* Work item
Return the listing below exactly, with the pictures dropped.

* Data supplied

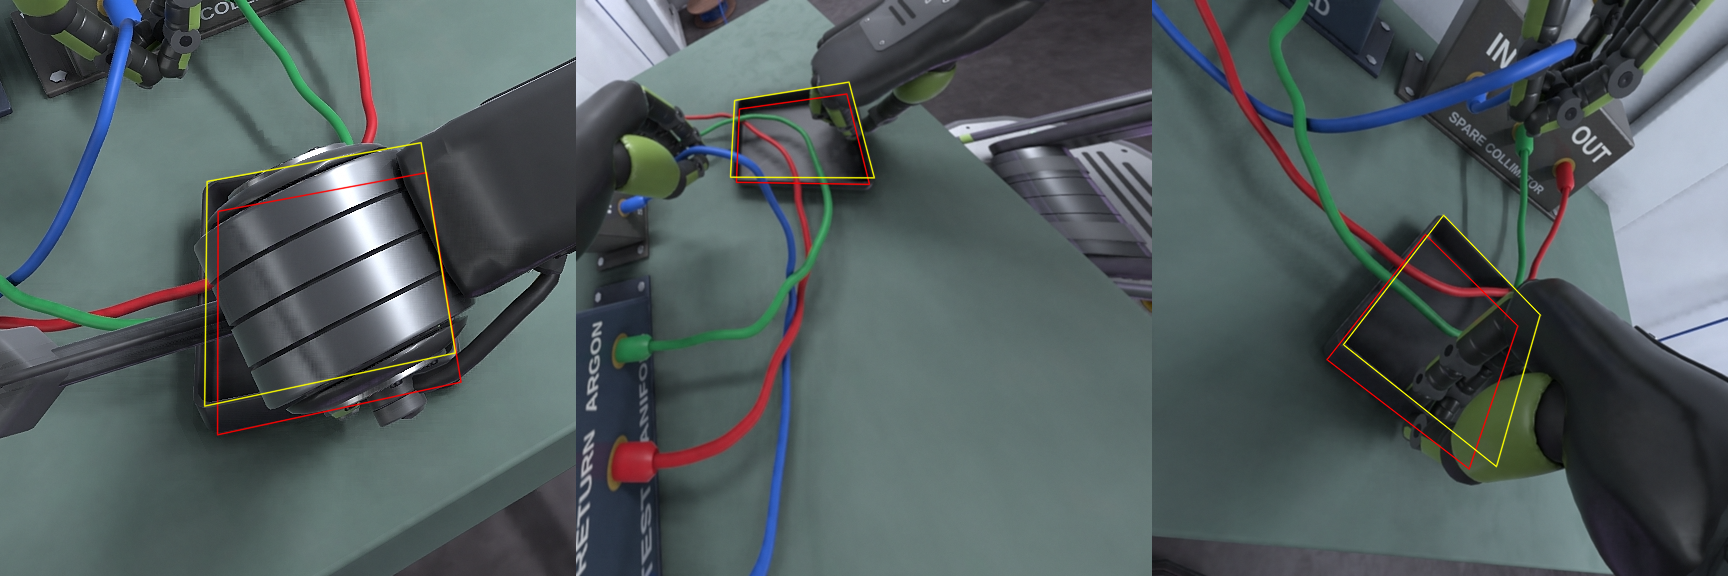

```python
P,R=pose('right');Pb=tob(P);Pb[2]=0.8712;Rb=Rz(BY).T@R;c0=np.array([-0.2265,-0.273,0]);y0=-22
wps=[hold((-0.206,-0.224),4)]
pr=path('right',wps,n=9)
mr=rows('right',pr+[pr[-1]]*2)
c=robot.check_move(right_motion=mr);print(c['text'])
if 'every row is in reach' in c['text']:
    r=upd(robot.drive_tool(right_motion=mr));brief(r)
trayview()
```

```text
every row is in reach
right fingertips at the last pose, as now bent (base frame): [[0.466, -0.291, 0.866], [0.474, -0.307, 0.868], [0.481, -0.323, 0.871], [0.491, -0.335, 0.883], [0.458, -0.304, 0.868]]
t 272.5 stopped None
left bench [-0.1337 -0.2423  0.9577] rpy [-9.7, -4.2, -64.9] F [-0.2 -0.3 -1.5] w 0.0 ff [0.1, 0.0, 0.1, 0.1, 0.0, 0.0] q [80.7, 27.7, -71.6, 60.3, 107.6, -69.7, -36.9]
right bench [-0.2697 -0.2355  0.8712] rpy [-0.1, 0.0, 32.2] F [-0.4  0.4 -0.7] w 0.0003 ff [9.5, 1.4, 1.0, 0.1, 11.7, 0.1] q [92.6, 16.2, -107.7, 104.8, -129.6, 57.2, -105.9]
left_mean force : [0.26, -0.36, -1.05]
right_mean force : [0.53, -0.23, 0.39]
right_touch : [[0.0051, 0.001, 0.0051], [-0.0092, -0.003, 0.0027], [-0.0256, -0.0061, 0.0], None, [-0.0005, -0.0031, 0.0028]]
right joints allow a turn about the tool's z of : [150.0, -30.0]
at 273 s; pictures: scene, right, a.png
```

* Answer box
```python
P,R=pose('right');Pb=tob(P);Pb[2]=0.8712;Rb=Rz(BY).T@R;c0=np.array([-0.2265,-0.273,0]);y0=-22
wps=[hold((-0.206,-0.224),4)]
pr=path('right',wps,n=9)
mr=rows('right',pr+[pr[-1]]*2)
c=robot.check_move(right_motion=mr);print(c['text'])
if 'every row is in reach' in c['text']:
    r=upd(robot.drive_tool(right_motion=mr));brief(r)
trayview()
```

```text
every row is in reach
right fingertips at the last pose, as now bent (base frame): [[0.466, -0.291, 0.866], [0.474, -0.307, 0.868], [0.481, -0.323, 0.871], [0.491, -0.335, 0.883], [0.458, -0.304, 0.868]]
t 272.5 stopped None
left bench [-0.1337 -0.2423  0.9577] rpy [-9.7, -4.2, -64.9] F [-0.2 -0.3 -1.5] w 0.0 ff [0.1, 0.0, 0.1, 0.1, 0.0, 0.0] q [80.7, 27.7, -71.6, 60.3, 107.6, -69.7, -36.9]
right bench [-0.2697 -0.2355  0.8712] rpy [-0.1, 0.0, 32.2] F [-0.4  0.4 -0.7] w 0.0003 ff [9.5, 1.4, 1.0, 0.1, 11.7, 0.1] q [92.6, 16.2, -107.7, 104.8, -129.6, 57.2, -105.9]
left_mean force : [0.26, -0.36, -1.05]
right_mean force : [0.53, -0.23, 0.39]
right_touch : [[0.0051, 0.001, 0.0051], [-0.0092, -0.003, 0.0027], [-0.0256, -0.0061, 0.0], None, [-0.0005, -0.0031, 0.0028]]
right joints allow a turn about the tool's z of : [150.0, -30.0]
at 273 s; pictures: scene, right, a.png
```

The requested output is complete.